The lifestyle in Meta’s latest glasses ad portrays an unattainably wealthy and kind of bored existence where Kylie never sees another person who isn’t on her payroll. These Meta glasses are anti-social from the jump. If all we have is this ad to judge the product, they’re not about capturing memories with your friends at the bar or a party. They’re about packaging one’s life and then viewing it as an out-of-body experience, like you’re already dead. As a piece of media, the ad is the inverse of Chris Samra’s “stealth” Waves smart glasses video, which portrayed the social life of a total fuckhead.

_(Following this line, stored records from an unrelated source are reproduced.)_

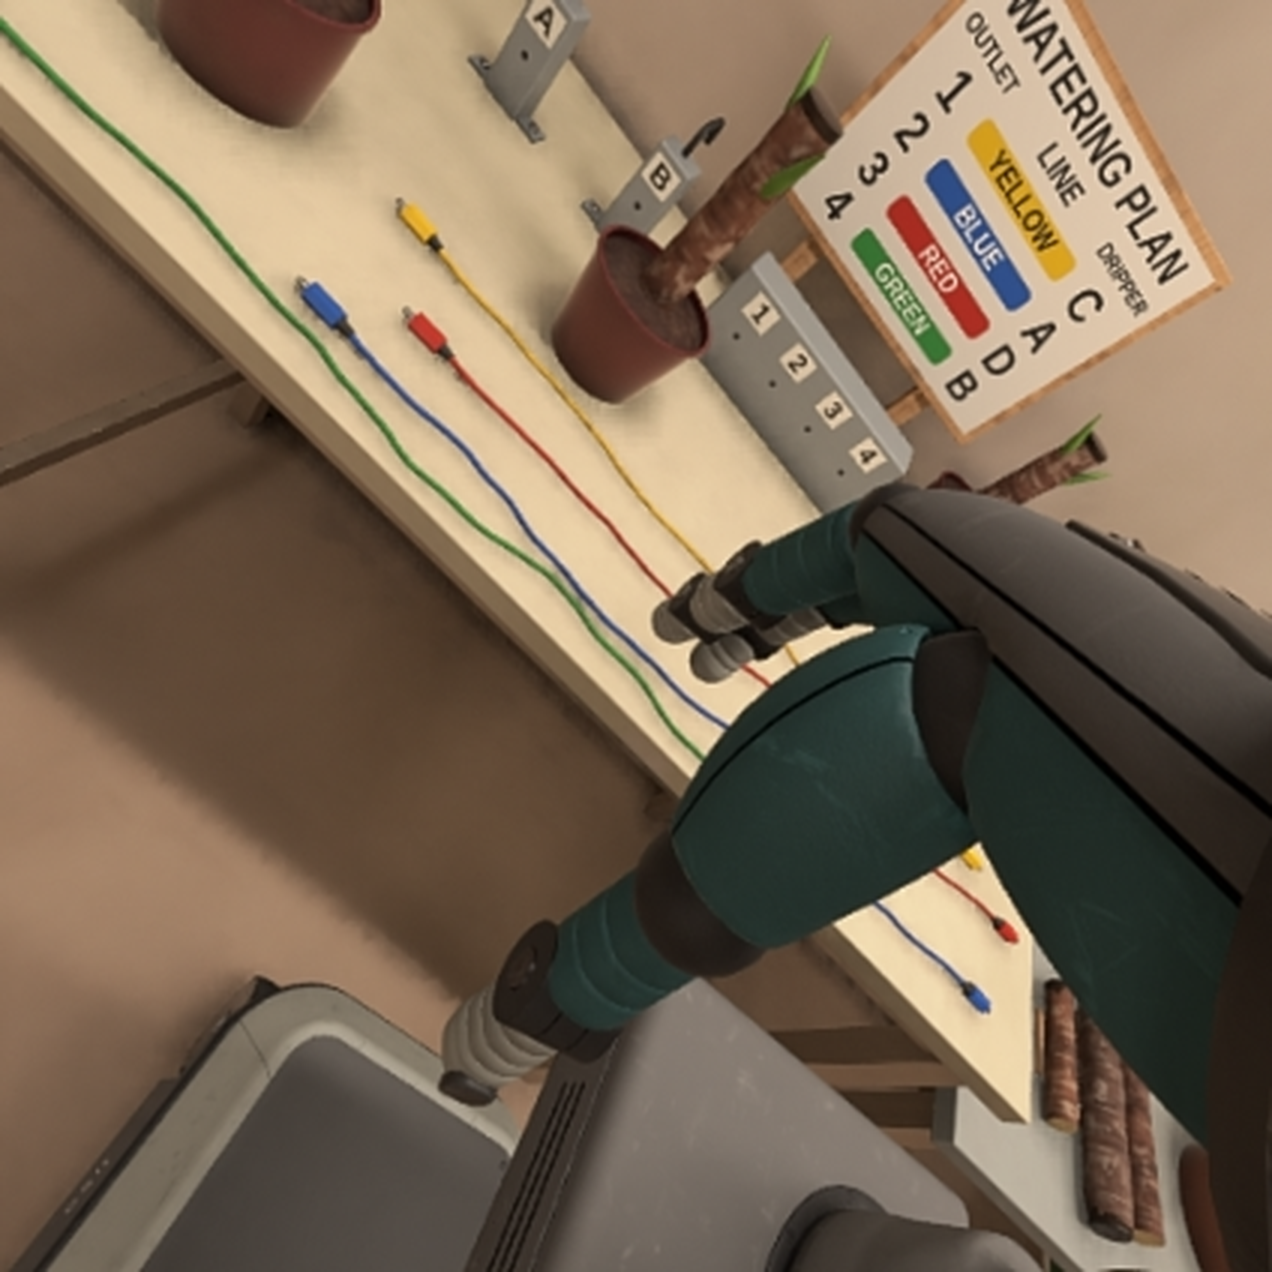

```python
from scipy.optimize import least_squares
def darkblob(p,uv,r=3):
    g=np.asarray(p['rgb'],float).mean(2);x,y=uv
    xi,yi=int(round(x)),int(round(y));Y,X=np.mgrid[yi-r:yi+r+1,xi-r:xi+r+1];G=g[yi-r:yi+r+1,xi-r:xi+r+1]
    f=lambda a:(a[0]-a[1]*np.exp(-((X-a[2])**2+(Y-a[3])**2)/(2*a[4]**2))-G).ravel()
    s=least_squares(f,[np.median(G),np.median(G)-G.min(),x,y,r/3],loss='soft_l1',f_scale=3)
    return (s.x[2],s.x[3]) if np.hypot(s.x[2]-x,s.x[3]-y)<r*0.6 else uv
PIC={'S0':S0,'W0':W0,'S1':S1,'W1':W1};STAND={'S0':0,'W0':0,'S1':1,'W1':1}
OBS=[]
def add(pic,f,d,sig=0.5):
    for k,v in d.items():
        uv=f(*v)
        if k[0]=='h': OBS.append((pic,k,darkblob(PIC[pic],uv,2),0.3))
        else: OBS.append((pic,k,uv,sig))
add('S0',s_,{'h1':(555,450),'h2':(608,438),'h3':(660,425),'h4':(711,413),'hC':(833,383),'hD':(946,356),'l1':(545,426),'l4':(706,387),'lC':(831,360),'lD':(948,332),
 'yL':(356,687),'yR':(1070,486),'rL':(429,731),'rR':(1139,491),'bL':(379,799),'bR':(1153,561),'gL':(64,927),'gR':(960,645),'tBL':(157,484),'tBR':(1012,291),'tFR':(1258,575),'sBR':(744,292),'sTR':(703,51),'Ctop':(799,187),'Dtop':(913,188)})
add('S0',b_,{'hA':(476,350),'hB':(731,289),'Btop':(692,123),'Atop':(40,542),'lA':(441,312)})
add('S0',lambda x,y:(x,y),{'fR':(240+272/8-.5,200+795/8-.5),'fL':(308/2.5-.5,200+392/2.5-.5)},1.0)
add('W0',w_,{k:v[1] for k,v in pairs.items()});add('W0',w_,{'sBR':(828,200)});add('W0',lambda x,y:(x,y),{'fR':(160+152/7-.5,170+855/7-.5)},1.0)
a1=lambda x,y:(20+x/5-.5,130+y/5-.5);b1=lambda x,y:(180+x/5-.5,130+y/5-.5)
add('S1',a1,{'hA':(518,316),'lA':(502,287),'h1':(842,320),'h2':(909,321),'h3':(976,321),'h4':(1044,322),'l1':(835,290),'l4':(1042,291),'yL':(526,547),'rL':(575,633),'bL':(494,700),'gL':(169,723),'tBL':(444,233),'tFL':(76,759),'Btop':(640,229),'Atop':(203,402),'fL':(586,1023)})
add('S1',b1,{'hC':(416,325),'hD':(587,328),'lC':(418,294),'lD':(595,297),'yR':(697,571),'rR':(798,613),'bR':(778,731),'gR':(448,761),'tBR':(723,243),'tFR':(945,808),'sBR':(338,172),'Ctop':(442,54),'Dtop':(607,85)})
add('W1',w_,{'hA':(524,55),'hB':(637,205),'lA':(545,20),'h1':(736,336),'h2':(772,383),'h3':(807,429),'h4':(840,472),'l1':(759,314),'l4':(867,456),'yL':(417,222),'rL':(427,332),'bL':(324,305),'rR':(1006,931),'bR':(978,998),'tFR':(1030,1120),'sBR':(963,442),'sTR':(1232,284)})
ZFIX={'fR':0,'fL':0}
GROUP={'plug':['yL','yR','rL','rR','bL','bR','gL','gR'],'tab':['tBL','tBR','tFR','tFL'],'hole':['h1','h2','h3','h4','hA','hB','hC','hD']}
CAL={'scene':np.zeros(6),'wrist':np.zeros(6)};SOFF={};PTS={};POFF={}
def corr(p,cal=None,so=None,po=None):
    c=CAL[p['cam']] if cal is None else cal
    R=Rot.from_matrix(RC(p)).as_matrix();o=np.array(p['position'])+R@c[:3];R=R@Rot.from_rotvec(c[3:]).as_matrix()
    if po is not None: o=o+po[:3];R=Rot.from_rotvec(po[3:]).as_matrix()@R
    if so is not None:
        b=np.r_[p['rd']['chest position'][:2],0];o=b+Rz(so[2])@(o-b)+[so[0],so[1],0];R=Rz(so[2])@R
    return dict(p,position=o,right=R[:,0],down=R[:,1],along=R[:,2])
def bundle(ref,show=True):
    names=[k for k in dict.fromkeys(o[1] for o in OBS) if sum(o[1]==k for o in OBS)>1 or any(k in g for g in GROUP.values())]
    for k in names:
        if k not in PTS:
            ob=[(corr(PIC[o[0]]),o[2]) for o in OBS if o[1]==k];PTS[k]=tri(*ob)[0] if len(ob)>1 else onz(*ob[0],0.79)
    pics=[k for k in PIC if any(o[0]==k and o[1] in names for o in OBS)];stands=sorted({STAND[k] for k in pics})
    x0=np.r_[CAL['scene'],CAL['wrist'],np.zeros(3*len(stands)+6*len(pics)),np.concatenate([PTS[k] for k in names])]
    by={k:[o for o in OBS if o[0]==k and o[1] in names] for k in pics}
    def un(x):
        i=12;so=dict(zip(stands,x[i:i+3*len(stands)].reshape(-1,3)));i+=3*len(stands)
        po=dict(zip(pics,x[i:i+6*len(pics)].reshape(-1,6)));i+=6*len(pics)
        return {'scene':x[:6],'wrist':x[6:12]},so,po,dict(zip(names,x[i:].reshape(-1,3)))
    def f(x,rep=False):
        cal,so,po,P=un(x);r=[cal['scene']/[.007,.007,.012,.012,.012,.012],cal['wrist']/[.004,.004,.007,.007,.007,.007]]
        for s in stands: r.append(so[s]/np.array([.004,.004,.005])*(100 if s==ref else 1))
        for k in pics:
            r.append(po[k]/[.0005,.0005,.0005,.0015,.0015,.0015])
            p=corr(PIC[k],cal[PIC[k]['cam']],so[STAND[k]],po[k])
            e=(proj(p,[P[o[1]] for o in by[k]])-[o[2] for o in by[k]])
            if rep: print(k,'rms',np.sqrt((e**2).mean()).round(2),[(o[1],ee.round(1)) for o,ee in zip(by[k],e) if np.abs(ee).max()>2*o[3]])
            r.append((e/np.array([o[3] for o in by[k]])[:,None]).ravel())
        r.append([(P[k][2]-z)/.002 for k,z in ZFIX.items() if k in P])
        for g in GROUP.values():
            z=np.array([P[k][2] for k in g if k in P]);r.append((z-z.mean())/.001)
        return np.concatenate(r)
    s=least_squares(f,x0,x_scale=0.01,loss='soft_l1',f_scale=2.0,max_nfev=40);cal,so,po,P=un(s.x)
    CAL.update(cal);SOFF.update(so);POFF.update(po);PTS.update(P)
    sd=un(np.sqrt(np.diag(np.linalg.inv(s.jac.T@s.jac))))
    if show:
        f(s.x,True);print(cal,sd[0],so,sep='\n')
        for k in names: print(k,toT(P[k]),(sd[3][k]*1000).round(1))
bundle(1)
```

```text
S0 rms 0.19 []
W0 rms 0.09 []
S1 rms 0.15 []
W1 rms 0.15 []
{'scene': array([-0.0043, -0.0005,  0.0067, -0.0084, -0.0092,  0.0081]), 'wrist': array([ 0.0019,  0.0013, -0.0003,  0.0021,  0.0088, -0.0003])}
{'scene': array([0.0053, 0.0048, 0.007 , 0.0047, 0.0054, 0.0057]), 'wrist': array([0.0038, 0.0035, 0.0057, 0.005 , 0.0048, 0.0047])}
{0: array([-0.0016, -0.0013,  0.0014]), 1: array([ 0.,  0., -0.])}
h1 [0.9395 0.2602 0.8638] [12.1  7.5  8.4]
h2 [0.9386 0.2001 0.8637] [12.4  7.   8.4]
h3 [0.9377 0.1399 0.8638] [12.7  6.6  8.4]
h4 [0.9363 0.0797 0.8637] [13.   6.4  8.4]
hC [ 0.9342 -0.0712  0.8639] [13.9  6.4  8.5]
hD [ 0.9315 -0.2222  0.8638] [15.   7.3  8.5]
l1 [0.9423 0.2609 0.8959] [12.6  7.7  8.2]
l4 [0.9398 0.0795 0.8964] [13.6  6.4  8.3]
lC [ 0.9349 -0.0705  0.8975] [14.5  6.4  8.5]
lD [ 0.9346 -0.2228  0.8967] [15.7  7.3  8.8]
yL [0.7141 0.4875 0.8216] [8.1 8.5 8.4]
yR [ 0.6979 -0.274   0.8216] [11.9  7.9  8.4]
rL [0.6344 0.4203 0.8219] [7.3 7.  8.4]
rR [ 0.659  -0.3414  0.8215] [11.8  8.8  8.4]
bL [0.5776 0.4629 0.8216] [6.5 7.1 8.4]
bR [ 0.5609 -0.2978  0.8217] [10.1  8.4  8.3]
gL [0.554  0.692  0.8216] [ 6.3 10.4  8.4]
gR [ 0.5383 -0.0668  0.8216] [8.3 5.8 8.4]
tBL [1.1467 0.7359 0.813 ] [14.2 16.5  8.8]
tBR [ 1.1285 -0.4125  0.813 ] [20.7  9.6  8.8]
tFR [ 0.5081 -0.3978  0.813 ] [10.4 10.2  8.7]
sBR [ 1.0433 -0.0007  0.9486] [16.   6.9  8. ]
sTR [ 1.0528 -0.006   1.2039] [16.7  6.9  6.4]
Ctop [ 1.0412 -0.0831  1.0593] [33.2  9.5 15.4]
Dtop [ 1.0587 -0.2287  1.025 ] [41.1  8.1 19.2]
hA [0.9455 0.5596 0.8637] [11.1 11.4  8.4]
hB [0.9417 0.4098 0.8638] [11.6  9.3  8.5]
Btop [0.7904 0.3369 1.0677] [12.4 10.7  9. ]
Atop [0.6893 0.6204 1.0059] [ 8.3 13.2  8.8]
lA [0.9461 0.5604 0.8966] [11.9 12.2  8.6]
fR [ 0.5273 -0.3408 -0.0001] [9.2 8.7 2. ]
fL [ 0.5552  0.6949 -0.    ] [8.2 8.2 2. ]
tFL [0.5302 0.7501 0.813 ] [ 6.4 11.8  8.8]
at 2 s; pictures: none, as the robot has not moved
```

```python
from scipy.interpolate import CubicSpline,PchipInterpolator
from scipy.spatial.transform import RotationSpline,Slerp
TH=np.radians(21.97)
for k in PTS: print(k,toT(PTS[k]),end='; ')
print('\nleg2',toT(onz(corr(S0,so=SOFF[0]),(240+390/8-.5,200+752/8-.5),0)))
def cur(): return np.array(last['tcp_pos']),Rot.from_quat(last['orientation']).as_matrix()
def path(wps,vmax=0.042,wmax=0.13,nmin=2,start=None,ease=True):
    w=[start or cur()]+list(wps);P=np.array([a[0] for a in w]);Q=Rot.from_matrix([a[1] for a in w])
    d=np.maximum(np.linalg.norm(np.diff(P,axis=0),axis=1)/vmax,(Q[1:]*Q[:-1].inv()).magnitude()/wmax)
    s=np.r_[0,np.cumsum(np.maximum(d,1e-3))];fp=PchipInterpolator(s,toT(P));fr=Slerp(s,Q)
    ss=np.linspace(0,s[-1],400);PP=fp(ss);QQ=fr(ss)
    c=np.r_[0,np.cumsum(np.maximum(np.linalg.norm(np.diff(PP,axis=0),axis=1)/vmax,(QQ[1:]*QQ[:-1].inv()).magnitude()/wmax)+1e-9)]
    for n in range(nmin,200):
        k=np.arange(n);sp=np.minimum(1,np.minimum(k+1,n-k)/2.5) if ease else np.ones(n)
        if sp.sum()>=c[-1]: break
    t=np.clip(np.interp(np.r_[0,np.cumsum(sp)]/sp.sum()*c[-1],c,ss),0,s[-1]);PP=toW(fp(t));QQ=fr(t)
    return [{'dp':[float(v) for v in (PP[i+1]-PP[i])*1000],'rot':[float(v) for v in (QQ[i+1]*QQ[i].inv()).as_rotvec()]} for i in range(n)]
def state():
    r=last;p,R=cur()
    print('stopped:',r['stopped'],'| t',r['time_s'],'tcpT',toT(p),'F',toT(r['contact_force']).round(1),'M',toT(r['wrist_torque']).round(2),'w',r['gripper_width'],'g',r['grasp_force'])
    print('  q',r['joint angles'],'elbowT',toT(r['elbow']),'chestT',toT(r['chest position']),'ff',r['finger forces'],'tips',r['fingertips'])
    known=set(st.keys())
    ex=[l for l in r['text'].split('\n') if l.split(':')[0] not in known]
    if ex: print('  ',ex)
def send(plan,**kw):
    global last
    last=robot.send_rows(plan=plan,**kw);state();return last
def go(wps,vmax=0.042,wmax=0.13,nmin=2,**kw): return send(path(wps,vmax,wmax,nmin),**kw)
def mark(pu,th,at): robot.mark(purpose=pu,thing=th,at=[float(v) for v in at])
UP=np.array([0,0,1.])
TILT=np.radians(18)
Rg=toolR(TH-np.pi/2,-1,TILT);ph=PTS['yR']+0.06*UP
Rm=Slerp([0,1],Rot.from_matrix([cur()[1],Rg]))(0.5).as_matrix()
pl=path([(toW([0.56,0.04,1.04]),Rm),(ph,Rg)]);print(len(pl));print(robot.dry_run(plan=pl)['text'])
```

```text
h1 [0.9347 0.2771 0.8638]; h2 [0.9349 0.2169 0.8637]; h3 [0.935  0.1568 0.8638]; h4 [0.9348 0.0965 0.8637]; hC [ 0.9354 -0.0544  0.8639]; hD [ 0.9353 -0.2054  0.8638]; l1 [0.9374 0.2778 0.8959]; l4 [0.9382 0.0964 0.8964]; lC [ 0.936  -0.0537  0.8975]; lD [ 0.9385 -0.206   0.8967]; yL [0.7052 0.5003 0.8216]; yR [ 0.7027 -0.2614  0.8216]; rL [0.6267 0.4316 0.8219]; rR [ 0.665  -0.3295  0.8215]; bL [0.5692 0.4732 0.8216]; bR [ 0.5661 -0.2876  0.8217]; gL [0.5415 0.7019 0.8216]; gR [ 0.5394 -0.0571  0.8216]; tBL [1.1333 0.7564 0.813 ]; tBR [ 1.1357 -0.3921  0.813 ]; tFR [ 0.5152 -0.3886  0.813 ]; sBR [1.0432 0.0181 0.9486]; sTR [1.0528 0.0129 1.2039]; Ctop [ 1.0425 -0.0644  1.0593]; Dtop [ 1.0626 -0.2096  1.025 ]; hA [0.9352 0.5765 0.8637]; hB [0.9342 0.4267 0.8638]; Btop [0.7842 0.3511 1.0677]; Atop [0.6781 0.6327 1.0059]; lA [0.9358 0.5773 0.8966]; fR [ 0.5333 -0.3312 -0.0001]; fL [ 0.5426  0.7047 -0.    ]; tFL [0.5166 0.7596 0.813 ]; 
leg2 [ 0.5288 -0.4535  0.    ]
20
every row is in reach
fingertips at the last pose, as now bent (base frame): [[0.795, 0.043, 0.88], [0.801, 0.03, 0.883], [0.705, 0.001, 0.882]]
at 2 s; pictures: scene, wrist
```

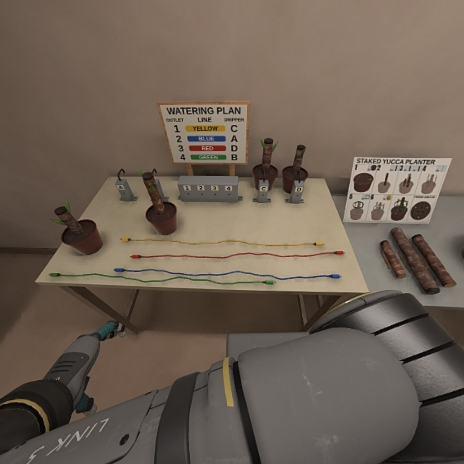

Contrast these with projects like Jenny Zhang’s Computer Angel, a hair clip camera prototype that records her life from her point of view. She records nights out, passes it to other people, takes it off and sticks it on railings to record herself dancing. The important part is that it looks like a camera on the wearer’s head, and isn’t trying to disappear. It reminds me of the very early days of lifecasting, the early 2000s genre of online live stream pioneered by Jennifer Ringley’s Jennicam and also countless early webcam models. I won’t romanticize that time, however: Justin Kan’s Justin.tv, a 2007 experiment in livestreaming, famously caught him getting swatted in his San Francisco apartment while on stream and was funded by Y Combinator and sponsored by companies like Zipcar and Bawls energy drinks (RIP). It grew into what we now know as Twitch.
Maybe it doesn’t matter that the Starfire glasses, or the Ray-Ban Metas, are an attempt to hide the camera from the subject. We assume the camera is everywhere now, anyway, and we all act like it. The primary emotions I feel watching the new ad are sadness and a vague, quiet discontentment. Meanwhile, Instagram is already full of young people, primarily women, unboxing, reviewing, and promoting the glasses. With Kylie’s star power behind these glasses, we risk losing our grip on the last shred of privacy, autonomy, and control of our own images online.